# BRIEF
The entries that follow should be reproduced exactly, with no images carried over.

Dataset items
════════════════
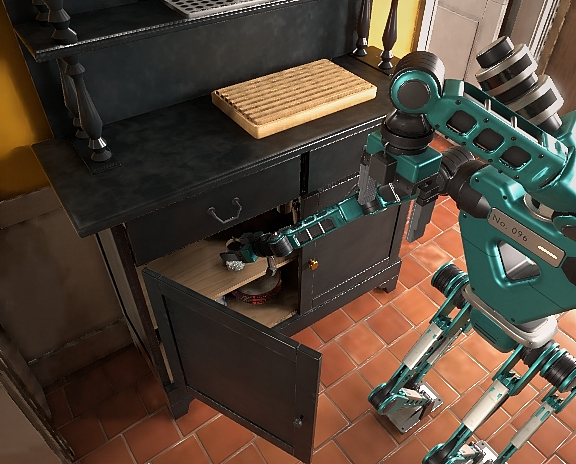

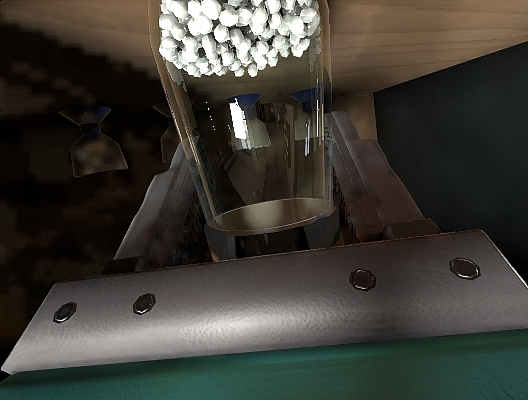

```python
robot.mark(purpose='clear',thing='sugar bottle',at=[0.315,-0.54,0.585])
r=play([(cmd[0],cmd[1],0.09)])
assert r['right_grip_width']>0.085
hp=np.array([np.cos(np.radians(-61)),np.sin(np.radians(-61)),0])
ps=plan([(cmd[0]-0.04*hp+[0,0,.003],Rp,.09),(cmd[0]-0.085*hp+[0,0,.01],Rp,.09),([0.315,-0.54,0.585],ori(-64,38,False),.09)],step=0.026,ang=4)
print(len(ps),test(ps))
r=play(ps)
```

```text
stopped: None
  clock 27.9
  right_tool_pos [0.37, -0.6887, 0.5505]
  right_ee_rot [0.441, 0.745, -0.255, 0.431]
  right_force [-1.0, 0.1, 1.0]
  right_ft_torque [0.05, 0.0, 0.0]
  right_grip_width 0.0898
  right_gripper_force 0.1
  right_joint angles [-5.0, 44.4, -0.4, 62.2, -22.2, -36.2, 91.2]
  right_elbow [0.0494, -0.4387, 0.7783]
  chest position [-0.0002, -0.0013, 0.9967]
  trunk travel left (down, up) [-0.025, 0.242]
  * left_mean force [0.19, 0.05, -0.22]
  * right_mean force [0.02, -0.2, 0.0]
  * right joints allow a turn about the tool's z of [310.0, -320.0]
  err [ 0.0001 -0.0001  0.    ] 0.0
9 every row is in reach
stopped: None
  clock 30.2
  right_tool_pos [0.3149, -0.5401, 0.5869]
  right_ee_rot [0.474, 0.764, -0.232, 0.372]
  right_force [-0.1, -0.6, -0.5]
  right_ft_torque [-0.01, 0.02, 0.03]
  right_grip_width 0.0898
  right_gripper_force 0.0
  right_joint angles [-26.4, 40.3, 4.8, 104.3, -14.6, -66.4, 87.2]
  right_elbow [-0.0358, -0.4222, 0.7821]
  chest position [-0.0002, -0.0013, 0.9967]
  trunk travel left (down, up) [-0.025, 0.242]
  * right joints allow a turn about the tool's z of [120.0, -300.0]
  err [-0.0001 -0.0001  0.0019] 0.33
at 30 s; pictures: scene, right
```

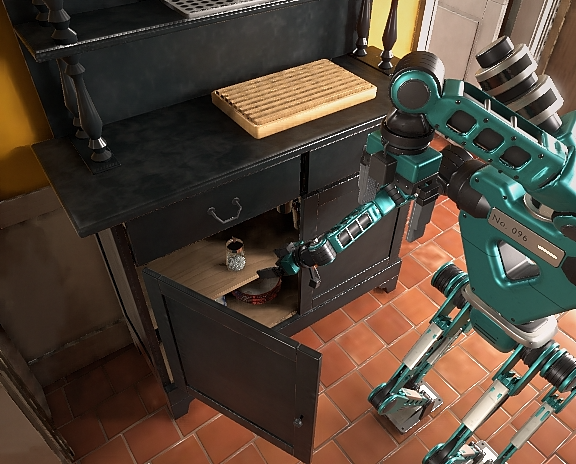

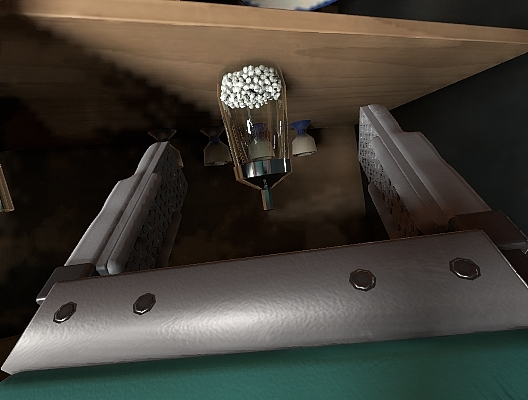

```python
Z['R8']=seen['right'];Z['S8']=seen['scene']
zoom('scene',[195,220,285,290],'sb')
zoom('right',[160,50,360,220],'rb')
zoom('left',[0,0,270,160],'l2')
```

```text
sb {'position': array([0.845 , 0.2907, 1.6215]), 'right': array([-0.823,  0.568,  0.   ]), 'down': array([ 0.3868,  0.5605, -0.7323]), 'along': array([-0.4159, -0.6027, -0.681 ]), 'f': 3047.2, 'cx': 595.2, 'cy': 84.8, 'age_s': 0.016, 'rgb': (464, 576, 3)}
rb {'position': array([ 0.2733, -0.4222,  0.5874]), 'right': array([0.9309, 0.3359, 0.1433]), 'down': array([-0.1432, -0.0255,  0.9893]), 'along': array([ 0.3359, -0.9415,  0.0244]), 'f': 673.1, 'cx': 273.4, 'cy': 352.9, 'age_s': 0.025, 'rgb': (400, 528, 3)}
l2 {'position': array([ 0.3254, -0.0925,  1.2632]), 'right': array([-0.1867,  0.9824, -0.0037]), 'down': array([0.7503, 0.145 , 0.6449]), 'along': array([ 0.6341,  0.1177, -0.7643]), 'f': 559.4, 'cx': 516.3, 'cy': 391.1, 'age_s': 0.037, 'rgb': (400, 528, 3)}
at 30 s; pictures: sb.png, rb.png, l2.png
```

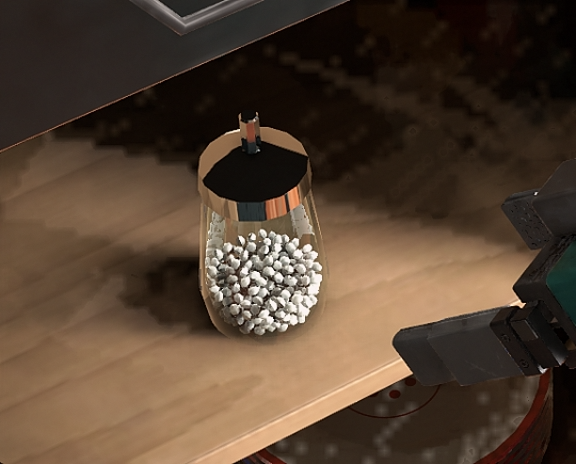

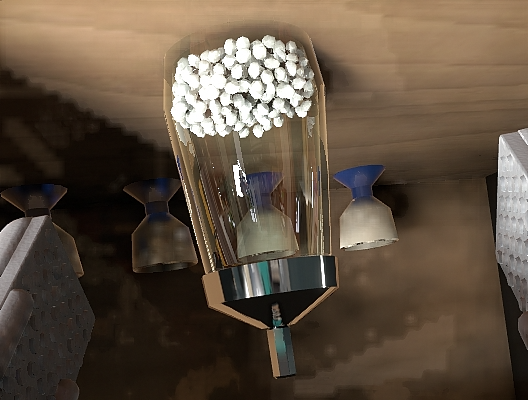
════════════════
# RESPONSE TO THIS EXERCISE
```python
robot.mark(purpose='clear',thing='sugar bottle',at=[0.315,-0.54,0.585])
r=play([(cmd[0],cmd[1],0.09)])
assert r['right_grip_width']>0.085
hp=np.array([np.cos(np.radians(-61)),np.sin(np.radians(-61)),0])
ps=plan([(cmd[0]-0.04*hp+[0,0,.003],Rp,.09),(cmd[0]-0.085*hp+[0,0,.01],Rp,.09),([0.315,-0.54,0.585],ori(-64,38,False),.09)],step=0.026,ang=4)
print(len(ps),test(ps))
r=play(ps)
```

```text
stopped: None
  clock 27.9
  right_tool_pos [0.37, -0.6887, 0.5505]
  right_ee_rot [0.441, 0.745, -0.255, 0.431]
  right_force [-1.0, 0.1, 1.0]
  right_ft_torque [0.05, 0.0, 0.0]
  right_grip_width 0.0898
  right_gripper_force 0.1
  right_joint angles [-5.0, 44.4, -0.4, 62.2, -22.2, -36.2, 91.2]
  right_elbow [0.0494, -0.4387, 0.7783]
  chest position [-0.0002, -0.0013, 0.9967]
  trunk travel left (down, up) [-0.025, 0.242]
  * left_mean force [0.19, 0.05, -0.22]
  * right_mean force [0.02, -0.2, 0.0]
  * right joints allow a turn about the tool's z of [310.0, -320.0]
  err [ 0.0001 -0.0001  0.    ] 0.0
9 every row is in reach
stopped: None
  clock 30.2
  right_tool_pos [0.3149, -0.5401, 0.5869]
  right_ee_rot [0.474, 0.764, -0.232, 0.372]
  right_force [-0.1, -0.6, -0.5]
  right_ft_torque [-0.01, 0.02, 0.03]
  right_grip_width 0.0898
  right_gripper_force 0.0
  right_joint angles [-26.4, 40.3, 4.8, 104.3, -14.6, -66.4, 87.2]
  right_elbow [-0.0358, -0.4222, 0.7821]
  chest position [-0.0002, -0.0013, 0.9967]
  trunk travel left (down, up) [-0.025, 0.242]
  * right joints allow a turn about the tool's z of [120.0, -300.0]
  err [-0.0001 -0.0001  0.0019] 0.33
at 30 s; pictures: scene, right
```



```python
Z['R8']=seen['right'];Z['S8']=seen['scene']
zoom('scene',[195,220,285,290],'sb')
zoom('right',[160,50,360,220],'rb')
zoom('left',[0,0,270,160],'l2')
```

```text
sb {'position': array([0.845 , 0.2907, 1.6215]), 'right': array([-0.823,  0.568,  0.   ]), 'down': array([ 0.3868,  0.5605, -0.7323]), 'along': array([-0.4159, -0.6027, -0.681 ]), 'f': 3047.2, 'cx': 595.2, 'cy': 84.8, 'age_s': 0.016, 'rgb': (464, 576, 3)}
rb {'position': array([ 0.2733, -0.4222,  0.5874]), 'right': array([0.9309, 0.3359, 0.1433]), 'down': array([-0.1432, -0.0255,  0.9893]), 'along': array([ 0.3359, -0.9415,  0.0244]), 'f': 673.1, 'cx': 273.4, 'cy': 352.9, 'age_s': 0.025, 'rgb': (400, 528, 3)}
l2 {'position': array([ 0.3254, -0.0925,  1.2632]), 'right': array([-0.1867,  0.9824, -0.0037]), 'down': array([0.7503, 0.145 , 0.6449]), 'along': array([ 0.6341,  0.1177, -0.7643]), 'f': 559.4, 'cx': 516.3, 'cy': 391.1, 'age_s': 0.037, 'rgb': (400, 528, 3)}
at 30 s; pictures: sb.png, rb.png, l2.png
```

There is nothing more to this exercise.